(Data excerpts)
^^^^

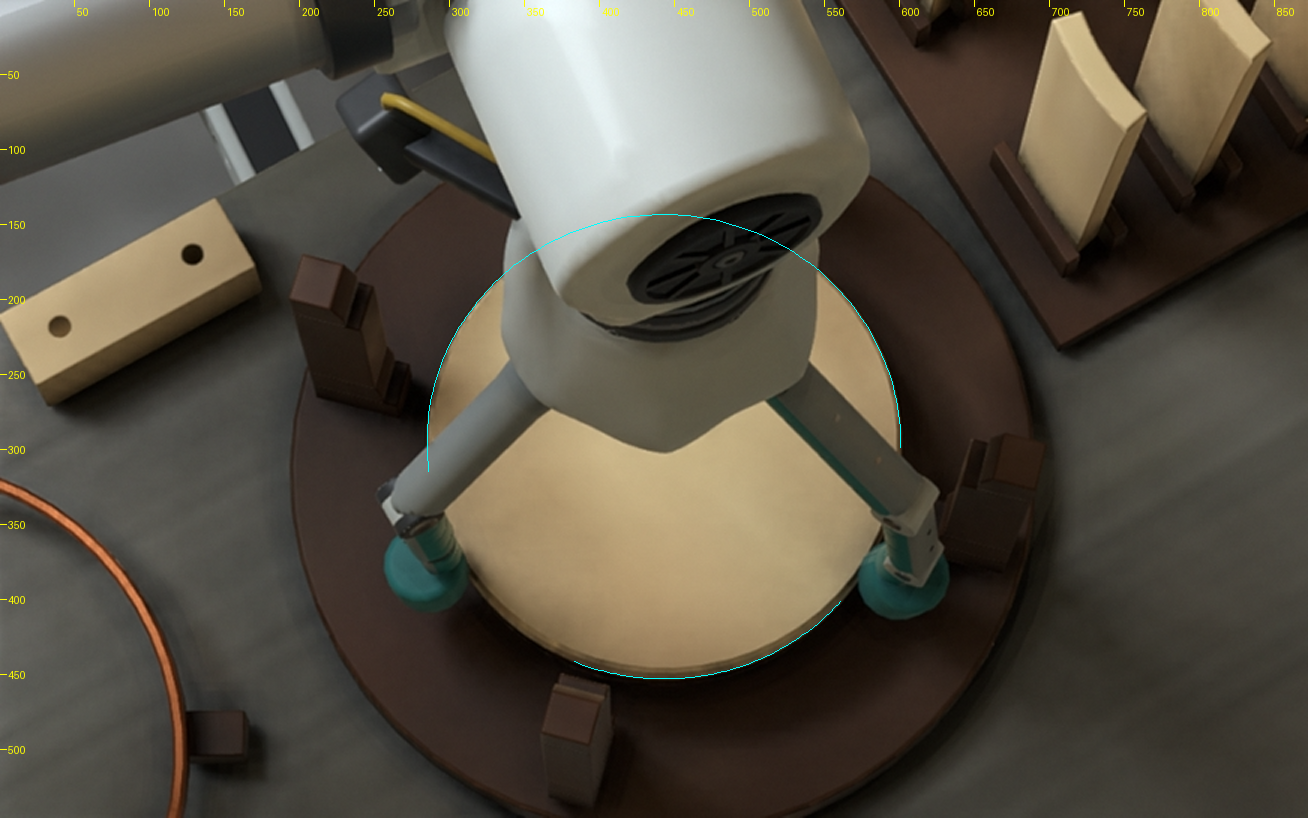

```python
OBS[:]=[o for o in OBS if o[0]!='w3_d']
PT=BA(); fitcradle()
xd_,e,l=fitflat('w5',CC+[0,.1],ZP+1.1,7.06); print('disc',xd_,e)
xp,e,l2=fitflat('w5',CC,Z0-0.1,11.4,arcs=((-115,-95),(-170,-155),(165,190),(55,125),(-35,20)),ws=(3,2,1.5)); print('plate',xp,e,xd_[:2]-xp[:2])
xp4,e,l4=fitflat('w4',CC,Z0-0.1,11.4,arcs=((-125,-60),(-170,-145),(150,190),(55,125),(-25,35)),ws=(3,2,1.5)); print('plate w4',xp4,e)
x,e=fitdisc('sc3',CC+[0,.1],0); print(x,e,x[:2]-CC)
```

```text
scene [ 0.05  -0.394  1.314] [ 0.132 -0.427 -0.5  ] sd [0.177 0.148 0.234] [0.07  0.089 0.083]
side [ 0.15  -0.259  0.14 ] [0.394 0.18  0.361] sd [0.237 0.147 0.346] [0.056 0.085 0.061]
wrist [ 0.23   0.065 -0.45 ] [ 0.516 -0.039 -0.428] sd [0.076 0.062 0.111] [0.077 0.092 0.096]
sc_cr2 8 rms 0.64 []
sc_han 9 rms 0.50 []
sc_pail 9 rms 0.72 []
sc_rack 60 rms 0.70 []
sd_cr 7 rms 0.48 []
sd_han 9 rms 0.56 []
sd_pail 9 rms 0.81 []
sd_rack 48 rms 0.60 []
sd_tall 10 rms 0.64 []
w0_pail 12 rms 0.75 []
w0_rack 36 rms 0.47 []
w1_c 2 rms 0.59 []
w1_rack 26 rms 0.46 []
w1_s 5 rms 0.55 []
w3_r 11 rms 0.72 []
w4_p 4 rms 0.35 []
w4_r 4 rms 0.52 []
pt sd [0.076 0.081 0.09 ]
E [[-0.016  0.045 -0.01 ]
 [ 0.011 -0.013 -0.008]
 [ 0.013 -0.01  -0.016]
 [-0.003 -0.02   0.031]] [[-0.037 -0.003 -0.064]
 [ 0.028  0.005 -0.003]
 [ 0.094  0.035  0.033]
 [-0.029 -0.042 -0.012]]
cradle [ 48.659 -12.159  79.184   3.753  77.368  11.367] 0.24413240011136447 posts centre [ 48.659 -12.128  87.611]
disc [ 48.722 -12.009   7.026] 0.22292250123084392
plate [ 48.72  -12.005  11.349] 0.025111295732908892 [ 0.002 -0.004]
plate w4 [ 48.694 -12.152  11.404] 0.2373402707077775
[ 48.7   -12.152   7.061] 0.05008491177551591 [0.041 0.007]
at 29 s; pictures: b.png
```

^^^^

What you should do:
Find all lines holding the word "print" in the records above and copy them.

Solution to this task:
xd_,e,l=fitflat('w5',CC+[0,.1],ZP+1.1,7.06); print('disc',xd_,e)
xp,e,l2=fitflat('w5',CC,Z0-0.1,11.4,arcs=((-115,-95),(-170,-155),(165,190),(55,125),(-35,20)),ws=(3,2,1.5)); print('plate',xp,e,xd_[:2]-xp[:2])
xp4,e,l4=fitflat('w4',CC,Z0-0.1,11.4,arcs=((-125,-60),(-170,-145),(150,190),(55,125),(-25,35)),ws=(3,2,1.5)); print('plate w4',xp4,e)
x,e=fitdisc('sc3',CC+[0,.1],0); print(x,e,x[:2]-CC)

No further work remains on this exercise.